A curious business, a curious self-addictive satire, a curious mockery and self-mockery rooted in despair, it was that the
grave-digger
conducted in charting his evolution into millionaire Carnival Lord Death.

The robes on his back had been borrowed from the dead and the living. The baby clothes seemed dead baby clothes too small for the giant of Death. Who knows how small or large Death is? He possessed a scarf, on the other hand, around his neck that had been mine. I had wrapped it around my hand when blood oozed from the wound I received and left it on the bushes beside the Clearing. Nothing! I felt nothing at all when I lost two fingers from Deacon’s random bullet … Carnival Lord Death wore the bloodstained scarf now with style that was a wonderful gloss upon numbness.

What was bizarre and charismatic in his style was the strangely lifeless but majestic, ritualistic folds of his dress.

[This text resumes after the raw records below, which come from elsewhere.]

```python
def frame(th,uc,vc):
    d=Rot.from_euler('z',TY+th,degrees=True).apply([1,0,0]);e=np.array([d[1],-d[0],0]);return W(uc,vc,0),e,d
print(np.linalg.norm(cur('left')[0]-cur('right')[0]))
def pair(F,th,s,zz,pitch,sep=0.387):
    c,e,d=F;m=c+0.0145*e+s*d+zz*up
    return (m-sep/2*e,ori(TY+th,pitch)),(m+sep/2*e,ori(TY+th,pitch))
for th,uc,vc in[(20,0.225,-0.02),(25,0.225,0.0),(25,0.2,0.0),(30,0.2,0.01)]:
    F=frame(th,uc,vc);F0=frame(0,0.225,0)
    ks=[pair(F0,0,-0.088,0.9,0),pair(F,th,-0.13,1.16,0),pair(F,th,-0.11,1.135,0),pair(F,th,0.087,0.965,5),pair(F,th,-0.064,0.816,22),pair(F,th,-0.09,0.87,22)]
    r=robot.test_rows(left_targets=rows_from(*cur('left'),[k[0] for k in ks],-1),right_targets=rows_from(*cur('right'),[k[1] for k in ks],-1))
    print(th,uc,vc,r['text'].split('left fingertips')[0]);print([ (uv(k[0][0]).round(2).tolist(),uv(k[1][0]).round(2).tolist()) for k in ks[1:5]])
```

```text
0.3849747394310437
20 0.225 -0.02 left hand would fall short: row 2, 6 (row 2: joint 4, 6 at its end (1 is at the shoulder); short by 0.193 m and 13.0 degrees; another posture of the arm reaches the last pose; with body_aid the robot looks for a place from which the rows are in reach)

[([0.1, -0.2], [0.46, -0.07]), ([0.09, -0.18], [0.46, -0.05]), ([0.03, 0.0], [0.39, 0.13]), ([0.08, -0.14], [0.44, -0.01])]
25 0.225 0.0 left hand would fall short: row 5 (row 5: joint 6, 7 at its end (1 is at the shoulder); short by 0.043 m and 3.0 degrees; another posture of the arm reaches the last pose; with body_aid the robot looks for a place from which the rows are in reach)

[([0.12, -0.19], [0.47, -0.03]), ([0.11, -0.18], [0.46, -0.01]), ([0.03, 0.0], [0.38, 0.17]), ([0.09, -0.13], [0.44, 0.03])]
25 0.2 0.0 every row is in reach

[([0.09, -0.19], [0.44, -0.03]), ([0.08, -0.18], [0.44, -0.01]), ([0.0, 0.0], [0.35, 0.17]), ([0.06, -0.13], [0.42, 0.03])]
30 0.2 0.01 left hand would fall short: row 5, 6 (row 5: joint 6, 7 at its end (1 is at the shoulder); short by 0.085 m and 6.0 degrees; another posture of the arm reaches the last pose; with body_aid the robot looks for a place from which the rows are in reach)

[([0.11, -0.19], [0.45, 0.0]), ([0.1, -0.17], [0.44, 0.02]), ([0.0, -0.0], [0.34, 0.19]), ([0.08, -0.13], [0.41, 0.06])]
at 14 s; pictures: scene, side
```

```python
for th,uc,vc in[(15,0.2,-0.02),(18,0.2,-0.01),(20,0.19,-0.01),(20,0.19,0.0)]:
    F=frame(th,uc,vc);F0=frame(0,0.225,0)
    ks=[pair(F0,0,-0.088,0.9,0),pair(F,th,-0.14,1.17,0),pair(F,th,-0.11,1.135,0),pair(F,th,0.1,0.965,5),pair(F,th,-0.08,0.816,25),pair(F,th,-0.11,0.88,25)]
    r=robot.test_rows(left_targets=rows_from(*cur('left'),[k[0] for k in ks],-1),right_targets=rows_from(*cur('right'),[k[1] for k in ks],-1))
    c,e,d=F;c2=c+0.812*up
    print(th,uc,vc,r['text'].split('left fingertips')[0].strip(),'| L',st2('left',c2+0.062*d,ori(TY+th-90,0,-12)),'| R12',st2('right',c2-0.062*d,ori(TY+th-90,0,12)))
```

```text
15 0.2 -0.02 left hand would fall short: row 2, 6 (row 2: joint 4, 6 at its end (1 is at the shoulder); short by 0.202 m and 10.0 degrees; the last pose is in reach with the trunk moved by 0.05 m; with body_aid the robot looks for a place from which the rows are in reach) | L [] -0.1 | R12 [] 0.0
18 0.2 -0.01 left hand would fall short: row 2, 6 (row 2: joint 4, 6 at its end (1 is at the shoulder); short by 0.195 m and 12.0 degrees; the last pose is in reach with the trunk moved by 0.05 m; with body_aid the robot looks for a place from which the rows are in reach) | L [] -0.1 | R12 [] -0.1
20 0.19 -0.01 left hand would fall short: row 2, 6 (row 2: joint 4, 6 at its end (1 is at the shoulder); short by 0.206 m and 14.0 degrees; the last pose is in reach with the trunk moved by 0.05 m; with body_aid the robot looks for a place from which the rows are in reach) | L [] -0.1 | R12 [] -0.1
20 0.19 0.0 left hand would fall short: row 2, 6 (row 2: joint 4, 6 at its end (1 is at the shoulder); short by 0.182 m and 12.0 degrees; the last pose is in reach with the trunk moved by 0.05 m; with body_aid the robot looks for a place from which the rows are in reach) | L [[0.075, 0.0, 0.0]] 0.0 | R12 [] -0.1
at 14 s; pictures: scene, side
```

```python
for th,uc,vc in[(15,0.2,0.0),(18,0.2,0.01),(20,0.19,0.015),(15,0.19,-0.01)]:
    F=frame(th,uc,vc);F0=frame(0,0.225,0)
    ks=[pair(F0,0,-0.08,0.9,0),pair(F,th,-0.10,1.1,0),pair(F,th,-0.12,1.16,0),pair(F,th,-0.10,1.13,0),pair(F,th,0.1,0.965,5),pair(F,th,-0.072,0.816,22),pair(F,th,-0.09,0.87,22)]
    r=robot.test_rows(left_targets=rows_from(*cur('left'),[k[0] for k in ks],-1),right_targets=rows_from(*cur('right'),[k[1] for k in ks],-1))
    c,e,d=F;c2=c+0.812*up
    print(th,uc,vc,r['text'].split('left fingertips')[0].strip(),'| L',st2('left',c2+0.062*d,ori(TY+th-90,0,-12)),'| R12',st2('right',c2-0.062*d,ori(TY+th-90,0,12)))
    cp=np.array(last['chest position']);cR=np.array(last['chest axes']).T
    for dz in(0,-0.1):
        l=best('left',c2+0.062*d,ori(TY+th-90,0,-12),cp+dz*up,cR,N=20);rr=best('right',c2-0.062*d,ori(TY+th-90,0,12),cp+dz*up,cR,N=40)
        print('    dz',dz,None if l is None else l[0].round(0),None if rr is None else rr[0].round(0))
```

He possessed the aplomb of an astronaut on the Moon in Limbo theatre.

This was fascinating stuff. Charismatic aplomb was in fashion. Tradition bouncing on surfaces but bereft of depth, Brain shorn of mind or philosophy, life shorn of unpredictable Spirit or originality.

The array of goods – far beyond the range I have described – confirmed his majestic skills as an entrepreneur
par
excellence
of Limbo Land.

But there were other considerations and moral fables in Carnival Lord Death’s pitiless barter of the numb word, numb lips, numb ears and eyes for treasurers that he pulled from the pockets of the living and the dead, from their running feet, or reluctant hands, from their frames and bodies, to adorn his kingdom.

The quality of Justice! What sort of Justice did Carnival Lord Death administer? He was a just man: as just as any man could be in the Mask of Death. What are the foundations of Justice as the twentieth century draws to a close?

I looked around but there was no help from Mr Mageye in this instance. Carnival Lord Death loomed over me as I uttered a silent prayer, an unorthodox prayer that was more an awkward statement than a request for enlightenment.

‘To feel nothing,’ I dreamt inwardly, ‘except the possession of privileged immunity to famine or to hell, to feel nothing but a licence that is granted in Carnival jump-ups and crusades, in an age of the mechanical death of the soul,
is
justice. Justice is the tautology of the death of the soul. Justice is the prosecution of spare-parts methodologies, spare-parts bodies. Or so it seems everywhere. I know for mechanical ornamentation, buttocks and breasts and all, in pleasure palaces, is the structure of a wound that forgets it is a wound.

‘God forgive me (as I pray awkwardly) but I know. I was shot in Jonestown and lost all feeling in my hand. It became a tool, an insensible tool.

‘Perhaps Lord Death (you are in my prayer, for who knows
what Carnival omens Death employs in an age of the death of the soul in the machine?) were you to permit me to reach up and unloose the scarf around your neck, feeling would invade my absent fingers at last which were blown like cigarette ends in the wind.

‘The scarf or noose is mine. That very rich scarf that you wear. Poor man’s, beggar man’s, thief’s, scarf of kings! It sings of soul’s blood and the genesis of pain all over again. It sings of an apparitional or phantom grasp of reality that may resurrect the elusive lineaments of the Soul.